Why old languages trend on HN

There's a recurring pattern on Hacker News. Every few months, an "old" language hits the front page. Ada, Forth, Lisp, Smalltalk, APL. The comments fill up with two camps: people saying "this is fascinating, why don't we use this anymore" and people saying "I use this daily, it's better than whatever you're using."

I think these posts trend because they scratch an itch that modern development creates. We're drowning in JavaScript frameworks that break every 18 months. Go and Rust are great but young. Python is everywhere but slow. Every language has obvious tradeoffs.

Old languages remind us that different tradeoffs are possible. Ada traded developer convenience for correctness. Forth traded readability for raw power and simplicity. APL traded everything for expressiveness.

You don't need to use Ada to benefit from understanding why it exists. The mentality behind Ada, that software should prove its correctness before it runs, is worth internalizing regardless of what language you write.
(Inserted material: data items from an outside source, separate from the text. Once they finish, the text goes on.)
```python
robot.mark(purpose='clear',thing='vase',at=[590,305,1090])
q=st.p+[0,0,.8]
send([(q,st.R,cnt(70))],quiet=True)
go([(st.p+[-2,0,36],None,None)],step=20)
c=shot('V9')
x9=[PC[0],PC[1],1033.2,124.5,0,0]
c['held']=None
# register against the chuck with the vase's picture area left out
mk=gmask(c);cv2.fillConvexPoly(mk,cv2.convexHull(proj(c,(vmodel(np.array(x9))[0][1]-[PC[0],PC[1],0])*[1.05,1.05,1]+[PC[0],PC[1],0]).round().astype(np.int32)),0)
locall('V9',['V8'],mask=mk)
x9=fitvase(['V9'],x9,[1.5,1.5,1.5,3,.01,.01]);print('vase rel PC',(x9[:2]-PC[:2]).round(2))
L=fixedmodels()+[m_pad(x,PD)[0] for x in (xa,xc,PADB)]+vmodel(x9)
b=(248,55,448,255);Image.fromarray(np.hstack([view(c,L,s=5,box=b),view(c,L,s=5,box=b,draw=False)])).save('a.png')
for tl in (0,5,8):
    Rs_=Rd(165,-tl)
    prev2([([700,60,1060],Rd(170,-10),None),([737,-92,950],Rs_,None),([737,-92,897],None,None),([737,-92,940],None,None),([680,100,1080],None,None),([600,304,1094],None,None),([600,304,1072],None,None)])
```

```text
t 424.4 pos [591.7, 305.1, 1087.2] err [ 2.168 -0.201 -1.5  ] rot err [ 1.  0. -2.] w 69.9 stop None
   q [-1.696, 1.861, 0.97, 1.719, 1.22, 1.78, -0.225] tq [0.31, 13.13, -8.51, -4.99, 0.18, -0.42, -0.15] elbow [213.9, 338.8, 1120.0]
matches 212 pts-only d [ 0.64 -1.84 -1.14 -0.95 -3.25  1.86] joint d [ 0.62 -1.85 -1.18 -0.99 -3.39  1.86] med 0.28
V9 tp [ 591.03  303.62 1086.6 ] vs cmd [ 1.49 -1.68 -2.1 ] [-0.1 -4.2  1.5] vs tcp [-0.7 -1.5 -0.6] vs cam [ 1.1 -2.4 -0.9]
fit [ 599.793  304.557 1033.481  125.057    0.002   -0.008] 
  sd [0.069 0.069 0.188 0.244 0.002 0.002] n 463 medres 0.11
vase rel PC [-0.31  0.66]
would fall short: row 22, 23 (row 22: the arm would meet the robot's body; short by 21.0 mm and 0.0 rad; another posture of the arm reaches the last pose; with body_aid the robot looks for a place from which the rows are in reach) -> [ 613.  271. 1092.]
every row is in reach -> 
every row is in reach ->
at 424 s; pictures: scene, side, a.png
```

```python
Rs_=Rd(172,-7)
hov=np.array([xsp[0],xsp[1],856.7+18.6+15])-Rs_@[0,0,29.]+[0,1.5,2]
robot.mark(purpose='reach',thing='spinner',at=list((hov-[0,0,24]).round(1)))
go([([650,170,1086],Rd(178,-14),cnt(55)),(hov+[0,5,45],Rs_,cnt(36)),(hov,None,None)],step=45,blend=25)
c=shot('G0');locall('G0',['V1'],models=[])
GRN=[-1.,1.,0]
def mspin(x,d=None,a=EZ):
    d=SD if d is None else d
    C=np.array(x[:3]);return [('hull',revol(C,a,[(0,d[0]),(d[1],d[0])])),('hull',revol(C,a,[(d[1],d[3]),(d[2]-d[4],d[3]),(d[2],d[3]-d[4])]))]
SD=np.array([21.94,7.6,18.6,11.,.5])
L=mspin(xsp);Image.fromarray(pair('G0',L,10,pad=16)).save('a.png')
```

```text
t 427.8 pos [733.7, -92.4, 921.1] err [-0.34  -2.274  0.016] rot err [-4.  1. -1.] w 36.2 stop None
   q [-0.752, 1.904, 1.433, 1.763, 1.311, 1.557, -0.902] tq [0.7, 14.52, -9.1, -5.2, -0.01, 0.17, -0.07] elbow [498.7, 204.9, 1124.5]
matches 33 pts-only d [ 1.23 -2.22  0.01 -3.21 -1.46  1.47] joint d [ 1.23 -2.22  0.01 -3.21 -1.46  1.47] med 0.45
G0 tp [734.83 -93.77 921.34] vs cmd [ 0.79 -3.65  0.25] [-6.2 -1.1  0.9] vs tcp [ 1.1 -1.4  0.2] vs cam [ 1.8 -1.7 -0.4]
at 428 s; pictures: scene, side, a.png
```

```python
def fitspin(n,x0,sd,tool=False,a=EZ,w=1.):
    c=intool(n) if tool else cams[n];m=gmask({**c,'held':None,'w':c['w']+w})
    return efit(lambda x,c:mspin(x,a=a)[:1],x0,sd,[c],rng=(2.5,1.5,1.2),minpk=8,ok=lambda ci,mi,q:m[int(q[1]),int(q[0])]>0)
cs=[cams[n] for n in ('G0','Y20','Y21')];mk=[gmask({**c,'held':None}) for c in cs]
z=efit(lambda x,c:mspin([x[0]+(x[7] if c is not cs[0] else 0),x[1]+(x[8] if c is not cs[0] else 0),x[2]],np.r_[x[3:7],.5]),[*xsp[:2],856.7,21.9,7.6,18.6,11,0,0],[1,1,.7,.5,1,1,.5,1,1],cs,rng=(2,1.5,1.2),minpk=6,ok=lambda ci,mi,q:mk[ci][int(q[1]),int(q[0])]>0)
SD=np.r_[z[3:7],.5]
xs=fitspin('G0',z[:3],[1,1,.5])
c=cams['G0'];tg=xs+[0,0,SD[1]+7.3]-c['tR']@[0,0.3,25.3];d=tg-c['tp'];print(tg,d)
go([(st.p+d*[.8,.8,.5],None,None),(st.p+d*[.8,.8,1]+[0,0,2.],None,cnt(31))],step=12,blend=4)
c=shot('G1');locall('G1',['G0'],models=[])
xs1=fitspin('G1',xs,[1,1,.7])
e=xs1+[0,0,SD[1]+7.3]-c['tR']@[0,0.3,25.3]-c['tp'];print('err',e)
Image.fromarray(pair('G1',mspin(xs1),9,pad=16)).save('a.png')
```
What I took from the thread

Reading through the HN comments, three things stuck:

Someone pointed out that Ada's tasking model (built-in concurrency primitives) was doing in 1983 what Go's goroutines popularized in 2012. The syntax is different. The concept is the same.

Another commenter noted that SPARK (Ada's formal verification subset) can mathematically prove your code has no runtime errors. Not test for them. Prove their absence. In 2026, formal verification is still a research topic for most languages. Ada's subset has been doing it in production for 15+ years.

The third thing: Ada's package system enforced clean API boundaries decades before anyone talked about "module systems" or "clean architecture." The language literally wouldn't let you create circular dependencies.

The real lesson

Every programmer should spend a weekend with a language older than them. Not to use it in production. To understand the design decisions that shaped everything we use today.

Ada isn't trendy. It'll never have a conference with good swag. But the planes you fly on trust it with your life, and the ideas it pioneered are quietly inside every "modern" language feature you love.

That's worth a Hacker News front page now and then.